Kim: Boon Hui was very greedy, and gave me a week. Boon Hui chose 50 works, so we brought these works in, and took some out until we had under 40. But he had a very clear idea and I like to work with people that have a clear vision. When I’m doing single paintings, or a single work, it’s a finished thought. But hanging the works in an exhibition space is another frame of mind. Boon Hui knows my work very well, so he chose quite good work to show as a retrospective in New York.
Rail: I've seen many of your works, but I thought the show flowed beautifully along the different spaces. In the smaller works from the series “Mountains,” we can see red and blue mountains. It’s interesting how the different formats are equally powerful and impactful. In Mountain (2019), it’s hard to tell from looking at a computer screen what we are seeing, so can you explain how you made this work?
Kim: I was staying in a small house just above the cliff by the sea, so I could hear the sounds of tides and I thought, “oh my god, this tide, how long it is doing these sounds?” and I looked back to primordial times. The world starts with earth, sea, something, and then ok: how can I paint these sounds of the tides? I came back to the studio and I started to adjust the ink color very lightly, and the tide comes. Then I put the second tide to come, the third tide to come. It was for me, the sounds of tides. And then I see this movement of tides, I turn it out, it looks like a mountain. And that idea, I really loved it, because you start with the water and the sea and they combine with each other, they penetrate each other. It looks like a mountain.
Then I decided this is no longer sounds of tides, this is a mountain. And this is not a real mountain, there is no mountain like this, but in Korea we have a kind of very, we don’t have high mountains, but kind of rolling. So I have this memory of Korea, near my hometown, and I just started painting, and without any real scenery, no photos, it's just practicing with ink and water on the paper. It comes out very serene and I like this work, I feel like it is one of my major works, and when I painted this mountain, it’s so relaxing, not stressful. When I feel sad, when I feel bored, when I don't know what to do, then I paint mountain paintings.
Rail: I think we have another Mountain work that we can show.
Kim: There are many mountains, different mountains as I told you. Mountains come by moods. This is Red Mountain, but it was not my plan to make a red mountain. Some gallery asked me, “Can you make a red mountain?” I said, I will try, the transparency could come with red watercolor. So it comes out like ink, they have this very clear transparency, so I did red mountains. Then some people asked me for blue mountains, so I did blue mountains. But for me, color or no color, it's the same gesture, same technique.
Rail: You barely use ink in this work but instead you’ve used the gradation of the ink that you prepare to give a three dimensional effect.
Kim: Yeah. You can go on with the other imagination of the mountain.
Rail: Can you tell me about Mountain (2018)?
Kim: I wanted to give this mysterious space on the right side, and I leave this emptiness, that’s what, in Asian painting, the emptiness is so important, a void.

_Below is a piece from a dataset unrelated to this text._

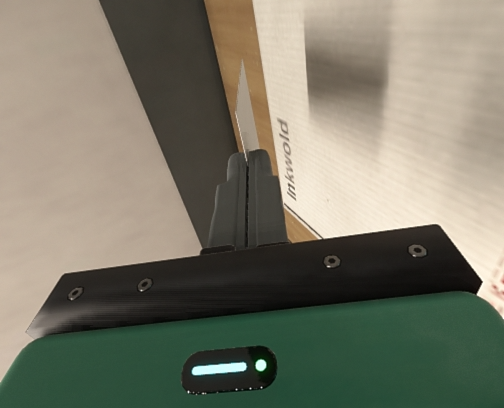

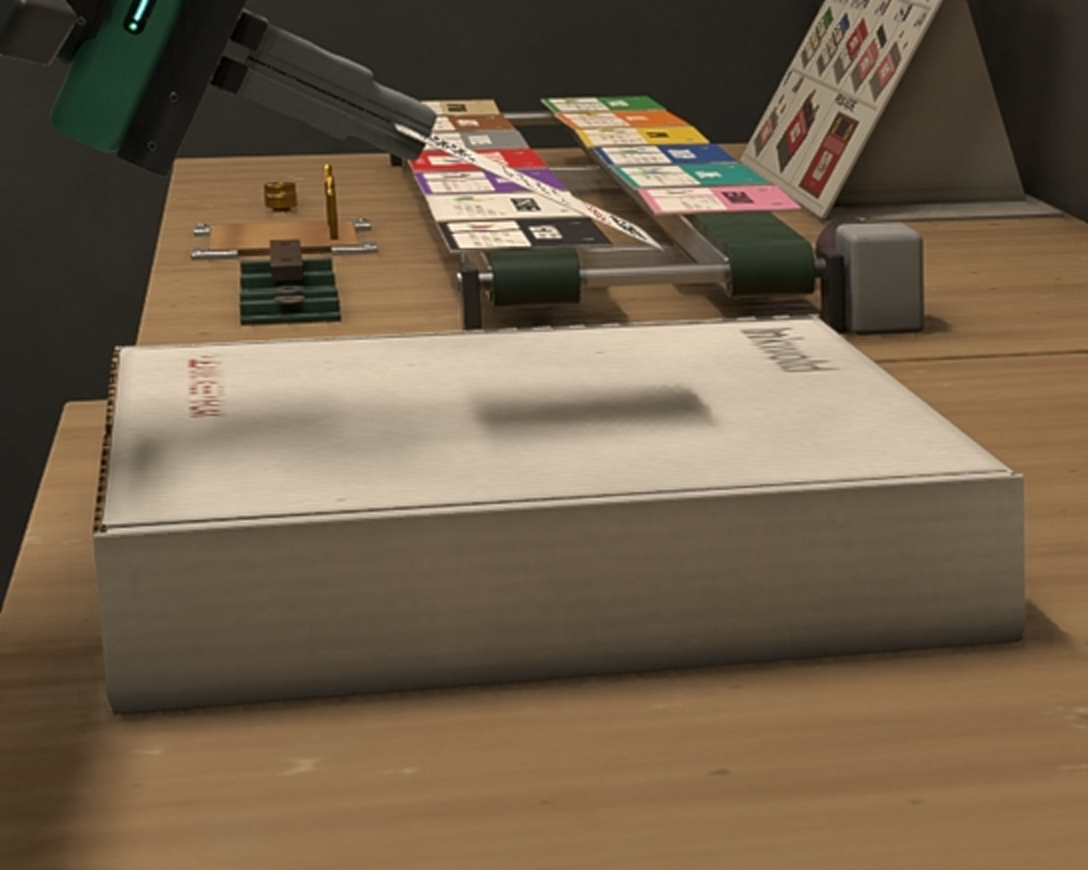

And I just leave some part of this empty. You feel something mysterious.
Rail: How about Timeless from 2019?
Kim: This is more like very abstract, there’s no wave, it’s just—I think this isn’t a mountain, no, this is Timeless.
Rail: So this is a different process?
Kim: Timeless was… I do mountains as a painting, but then I wondered, if I cut all the mountains, what happens, because you give that feeling of time. I thought about how to make a very elaborate work, basically this is a kind of mountain I painted, and I cut this one in these little stripes, and each stripe, I burned it. So the burning, you can see, is a black charcoal color, so then I glued one by one. It's so many layers of the stripe, which was cutting up the mountain painting, and so I feel like the mountain itself, you see the mountain, you feel the time. This is another transformation of the mountain.
Rail: I love the transition, but also to see this work in person, and to understand how many of these strips this is composed, is really amazing. Just gorgeous.
Kim: This looks like a sea, looks like a mountain, so yeah.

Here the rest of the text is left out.